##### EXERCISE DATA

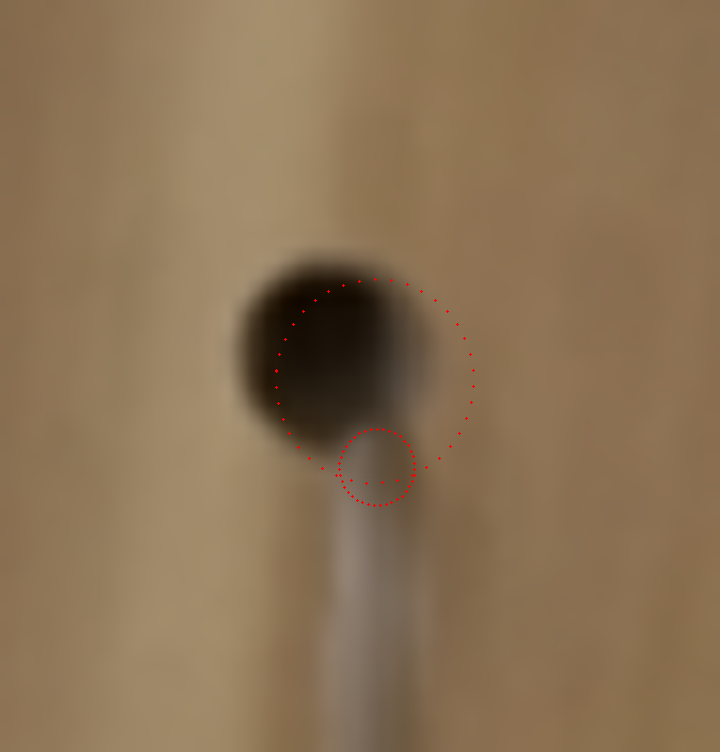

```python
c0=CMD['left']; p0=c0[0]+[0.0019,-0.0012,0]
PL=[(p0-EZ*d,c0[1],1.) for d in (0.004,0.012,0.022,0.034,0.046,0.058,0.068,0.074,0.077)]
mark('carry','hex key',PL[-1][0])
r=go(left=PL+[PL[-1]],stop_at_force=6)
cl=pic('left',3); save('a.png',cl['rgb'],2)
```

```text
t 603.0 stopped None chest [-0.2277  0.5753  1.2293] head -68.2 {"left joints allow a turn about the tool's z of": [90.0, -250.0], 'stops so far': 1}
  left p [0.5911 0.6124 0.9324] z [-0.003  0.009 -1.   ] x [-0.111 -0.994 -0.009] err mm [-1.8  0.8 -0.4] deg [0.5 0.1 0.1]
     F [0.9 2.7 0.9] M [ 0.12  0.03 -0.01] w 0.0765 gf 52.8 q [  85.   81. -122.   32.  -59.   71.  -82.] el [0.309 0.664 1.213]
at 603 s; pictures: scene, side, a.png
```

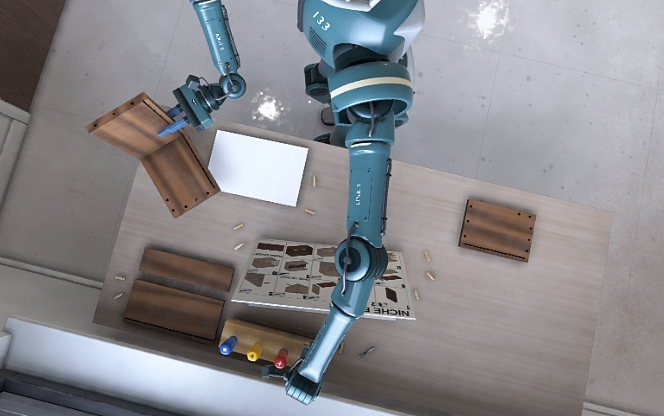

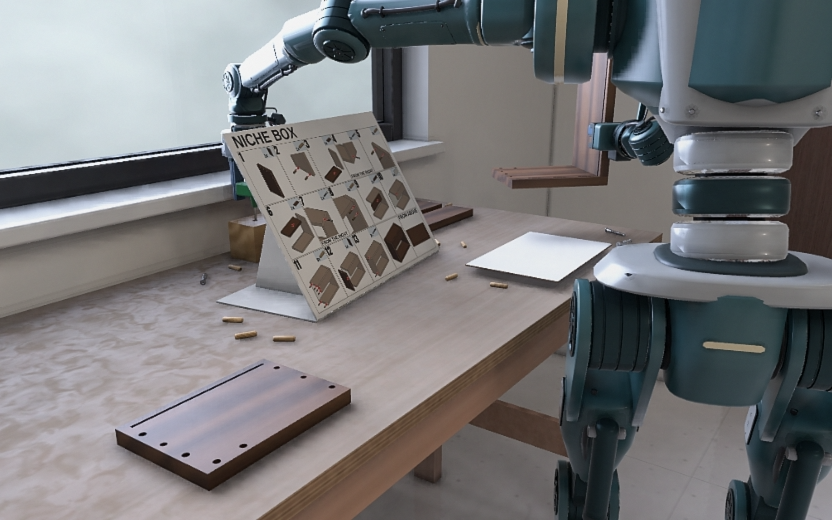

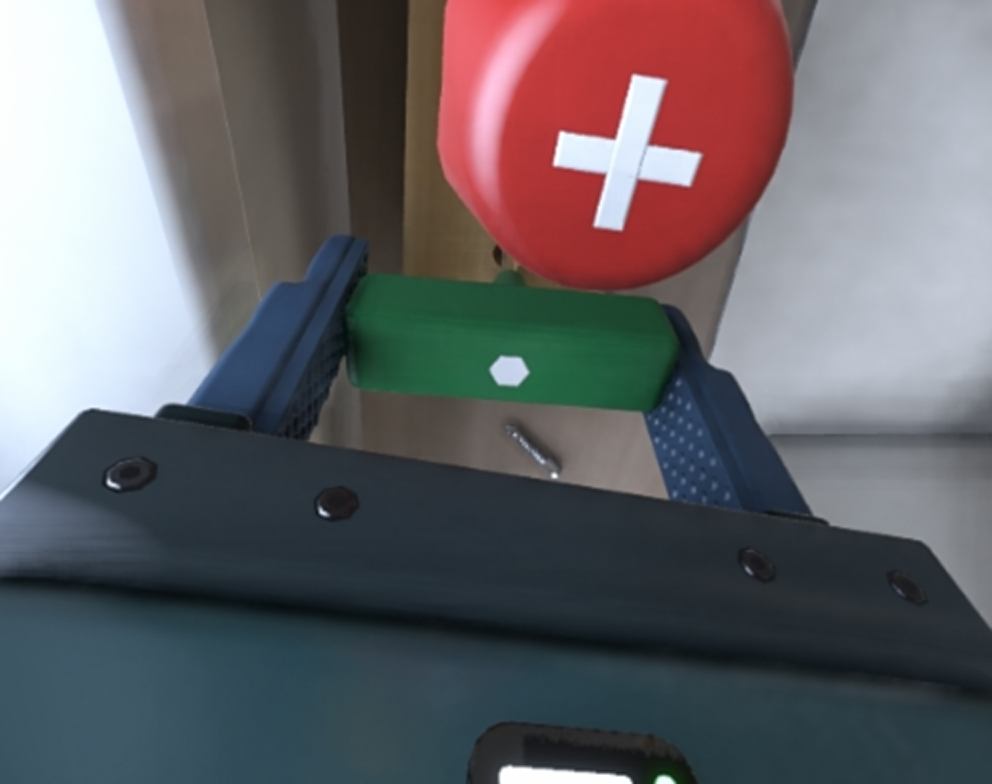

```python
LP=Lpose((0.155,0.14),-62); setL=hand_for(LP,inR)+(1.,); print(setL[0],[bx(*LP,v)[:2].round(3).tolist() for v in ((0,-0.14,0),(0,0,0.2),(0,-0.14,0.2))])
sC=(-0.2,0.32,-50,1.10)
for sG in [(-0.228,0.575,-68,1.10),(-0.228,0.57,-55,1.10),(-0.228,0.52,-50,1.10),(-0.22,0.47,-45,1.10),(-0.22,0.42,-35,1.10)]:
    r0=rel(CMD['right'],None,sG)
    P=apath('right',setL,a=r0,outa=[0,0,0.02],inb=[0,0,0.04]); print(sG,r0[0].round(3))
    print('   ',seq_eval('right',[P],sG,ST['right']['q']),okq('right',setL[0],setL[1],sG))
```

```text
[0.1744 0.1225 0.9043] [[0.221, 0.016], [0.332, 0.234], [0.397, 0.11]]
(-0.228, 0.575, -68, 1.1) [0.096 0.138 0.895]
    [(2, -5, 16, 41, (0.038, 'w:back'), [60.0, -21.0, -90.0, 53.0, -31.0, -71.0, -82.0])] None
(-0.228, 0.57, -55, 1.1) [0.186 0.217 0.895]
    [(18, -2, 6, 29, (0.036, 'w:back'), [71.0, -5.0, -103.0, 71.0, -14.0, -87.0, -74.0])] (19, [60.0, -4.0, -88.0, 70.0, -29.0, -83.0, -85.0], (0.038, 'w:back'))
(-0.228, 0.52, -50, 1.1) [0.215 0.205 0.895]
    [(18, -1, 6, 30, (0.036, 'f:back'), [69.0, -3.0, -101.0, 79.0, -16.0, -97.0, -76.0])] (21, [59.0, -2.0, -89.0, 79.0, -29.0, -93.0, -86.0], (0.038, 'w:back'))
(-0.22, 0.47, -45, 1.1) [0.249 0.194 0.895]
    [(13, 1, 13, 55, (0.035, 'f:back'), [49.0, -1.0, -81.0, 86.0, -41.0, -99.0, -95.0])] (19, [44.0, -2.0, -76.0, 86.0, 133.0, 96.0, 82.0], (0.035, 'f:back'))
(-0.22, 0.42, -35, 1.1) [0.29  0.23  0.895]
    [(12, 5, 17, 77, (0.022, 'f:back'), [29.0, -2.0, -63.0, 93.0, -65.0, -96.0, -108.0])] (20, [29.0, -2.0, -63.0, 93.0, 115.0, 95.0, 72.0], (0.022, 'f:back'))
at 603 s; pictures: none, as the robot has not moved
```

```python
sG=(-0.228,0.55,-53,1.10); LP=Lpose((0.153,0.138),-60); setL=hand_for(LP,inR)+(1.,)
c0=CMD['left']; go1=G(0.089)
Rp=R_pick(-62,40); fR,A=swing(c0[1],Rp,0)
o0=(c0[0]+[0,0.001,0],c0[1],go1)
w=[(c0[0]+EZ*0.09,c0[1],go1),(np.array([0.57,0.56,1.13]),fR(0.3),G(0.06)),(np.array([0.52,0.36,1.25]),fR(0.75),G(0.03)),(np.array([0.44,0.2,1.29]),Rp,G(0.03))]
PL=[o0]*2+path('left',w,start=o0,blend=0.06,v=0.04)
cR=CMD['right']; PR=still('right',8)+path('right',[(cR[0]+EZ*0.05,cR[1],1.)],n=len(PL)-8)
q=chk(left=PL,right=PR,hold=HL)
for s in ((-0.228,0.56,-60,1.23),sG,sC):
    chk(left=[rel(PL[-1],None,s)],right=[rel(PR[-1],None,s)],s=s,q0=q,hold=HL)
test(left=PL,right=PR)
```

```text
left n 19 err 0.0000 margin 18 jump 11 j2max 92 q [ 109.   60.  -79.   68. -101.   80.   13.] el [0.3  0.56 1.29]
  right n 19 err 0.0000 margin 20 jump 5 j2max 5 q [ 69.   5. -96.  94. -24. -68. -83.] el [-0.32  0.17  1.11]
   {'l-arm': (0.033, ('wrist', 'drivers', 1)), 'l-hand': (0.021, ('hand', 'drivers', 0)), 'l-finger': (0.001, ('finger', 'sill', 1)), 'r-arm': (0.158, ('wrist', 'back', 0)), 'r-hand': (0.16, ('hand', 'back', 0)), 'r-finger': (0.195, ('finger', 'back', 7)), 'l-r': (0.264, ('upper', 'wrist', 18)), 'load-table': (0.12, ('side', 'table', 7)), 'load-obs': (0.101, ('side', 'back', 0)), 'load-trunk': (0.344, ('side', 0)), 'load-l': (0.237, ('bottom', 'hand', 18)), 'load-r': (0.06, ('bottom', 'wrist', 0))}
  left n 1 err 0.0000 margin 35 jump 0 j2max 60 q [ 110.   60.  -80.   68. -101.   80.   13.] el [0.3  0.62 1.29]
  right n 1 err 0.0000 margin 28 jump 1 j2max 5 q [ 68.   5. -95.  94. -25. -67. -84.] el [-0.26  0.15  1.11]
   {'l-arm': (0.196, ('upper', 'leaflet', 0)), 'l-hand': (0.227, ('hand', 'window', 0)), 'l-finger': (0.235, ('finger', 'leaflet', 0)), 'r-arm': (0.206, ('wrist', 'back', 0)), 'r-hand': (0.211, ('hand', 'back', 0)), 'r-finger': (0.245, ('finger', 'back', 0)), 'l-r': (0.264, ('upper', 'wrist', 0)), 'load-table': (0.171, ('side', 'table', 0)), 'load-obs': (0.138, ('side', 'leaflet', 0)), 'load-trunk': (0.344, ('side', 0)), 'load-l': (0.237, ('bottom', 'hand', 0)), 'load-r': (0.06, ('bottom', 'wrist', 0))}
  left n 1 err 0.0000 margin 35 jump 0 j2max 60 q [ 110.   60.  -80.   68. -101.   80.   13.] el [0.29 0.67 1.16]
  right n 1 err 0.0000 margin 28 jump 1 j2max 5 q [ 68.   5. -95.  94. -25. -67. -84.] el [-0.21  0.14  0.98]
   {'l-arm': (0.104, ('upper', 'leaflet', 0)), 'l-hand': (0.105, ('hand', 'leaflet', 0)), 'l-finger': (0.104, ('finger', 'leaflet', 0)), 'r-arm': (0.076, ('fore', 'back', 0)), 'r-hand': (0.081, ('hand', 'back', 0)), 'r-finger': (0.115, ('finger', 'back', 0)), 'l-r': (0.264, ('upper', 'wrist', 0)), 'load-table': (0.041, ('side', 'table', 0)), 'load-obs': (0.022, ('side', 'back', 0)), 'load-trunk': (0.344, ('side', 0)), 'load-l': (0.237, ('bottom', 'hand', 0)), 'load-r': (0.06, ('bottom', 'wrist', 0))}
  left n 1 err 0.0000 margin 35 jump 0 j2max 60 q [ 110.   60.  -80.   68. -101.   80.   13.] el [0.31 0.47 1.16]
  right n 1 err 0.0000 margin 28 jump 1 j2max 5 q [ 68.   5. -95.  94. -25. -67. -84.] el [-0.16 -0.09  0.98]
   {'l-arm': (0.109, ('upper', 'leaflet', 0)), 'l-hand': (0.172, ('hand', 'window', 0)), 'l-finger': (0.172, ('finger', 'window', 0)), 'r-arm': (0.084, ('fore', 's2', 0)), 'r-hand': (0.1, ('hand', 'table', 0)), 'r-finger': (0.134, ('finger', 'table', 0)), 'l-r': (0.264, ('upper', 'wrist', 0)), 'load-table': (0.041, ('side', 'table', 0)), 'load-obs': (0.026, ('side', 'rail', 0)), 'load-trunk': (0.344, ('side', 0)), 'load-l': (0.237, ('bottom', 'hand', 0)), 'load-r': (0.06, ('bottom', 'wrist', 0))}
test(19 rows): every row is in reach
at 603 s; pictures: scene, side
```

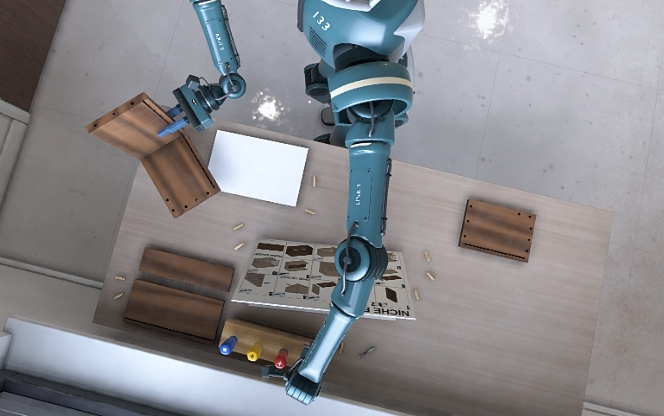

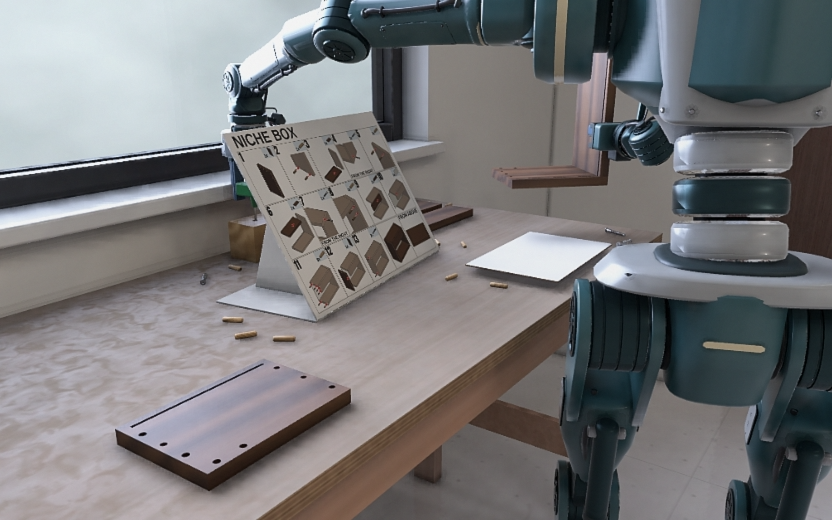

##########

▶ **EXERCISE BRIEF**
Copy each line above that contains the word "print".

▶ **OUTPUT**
LP=Lpose((0.155,0.14),-62); setL=hand_for(LP,inR)+(1.,); print(setL[0],[bx(*LP,v)[:2].round(3).tolist() for v in ((0,-0.14,0),(0,0,0.2),(0,-0.14,0.2))])
    P=apath('right',setL,a=r0,outa=[0,0,0.02],inb=[0,0,0.04]); print(sG,r0[0].round(3))
    print('   ',seq_eval('right',[P],sG,ST['right']['q']),okq('right',setL[0],setL[1],sG))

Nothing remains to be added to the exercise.